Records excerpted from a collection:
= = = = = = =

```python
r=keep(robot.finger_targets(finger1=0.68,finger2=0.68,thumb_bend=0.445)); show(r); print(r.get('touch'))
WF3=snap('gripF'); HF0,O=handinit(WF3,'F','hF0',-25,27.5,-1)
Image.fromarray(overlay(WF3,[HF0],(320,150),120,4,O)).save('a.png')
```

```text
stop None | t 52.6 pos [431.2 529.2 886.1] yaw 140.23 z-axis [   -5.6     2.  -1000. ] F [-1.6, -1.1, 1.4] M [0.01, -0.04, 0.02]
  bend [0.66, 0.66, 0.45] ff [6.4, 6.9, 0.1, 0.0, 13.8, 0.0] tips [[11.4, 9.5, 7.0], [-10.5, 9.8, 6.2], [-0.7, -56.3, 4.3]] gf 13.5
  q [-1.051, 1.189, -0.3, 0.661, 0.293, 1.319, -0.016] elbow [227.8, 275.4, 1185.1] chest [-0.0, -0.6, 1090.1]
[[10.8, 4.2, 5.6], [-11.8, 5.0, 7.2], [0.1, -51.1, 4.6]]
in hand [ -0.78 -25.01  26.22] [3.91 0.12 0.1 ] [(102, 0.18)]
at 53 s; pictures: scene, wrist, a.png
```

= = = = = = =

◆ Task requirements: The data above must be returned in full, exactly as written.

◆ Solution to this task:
```python
r=keep(robot.finger_targets(finger1=0.68,finger2=0.68,thumb_bend=0.445)); show(r); print(r.get('touch'))
WF3=snap('gripF'); HF0,O=handinit(WF3,'F','hF0',-25,27.5,-1)
Image.fromarray(overlay(WF3,[HF0],(320,150),120,4,O)).save('a.png')
```

```text
stop None | t 52.6 pos [431.2 529.2 886.1] yaw 140.23 z-axis [   -5.6     2.  -1000. ] F [-1.6, -1.1, 1.4] M [0.01, -0.04, 0.02]
  bend [0.66, 0.66, 0.45] ff [6.4, 6.9, 0.1, 0.0, 13.8, 0.0] tips [[11.4, 9.5, 7.0], [-10.5, 9.8, 6.2], [-0.7, -56.3, 4.3]] gf 13.5
  q [-1.051, 1.189, -0.3, 0.661, 0.293, 1.319, -0.016] elbow [227.8, 275.4, 1185.1] chest [-0.0, -0.6, 1090.1]
[[10.8, 4.2, 5.6], [-11.8, 5.0, 7.2], [0.1, -51.1, 4.6]]
in hand [ -0.78 -25.01  26.22] [3.91 0.12 0.1 ] [(102, 0.18)]
at 53 s; pictures: scene, wrist, a.png
```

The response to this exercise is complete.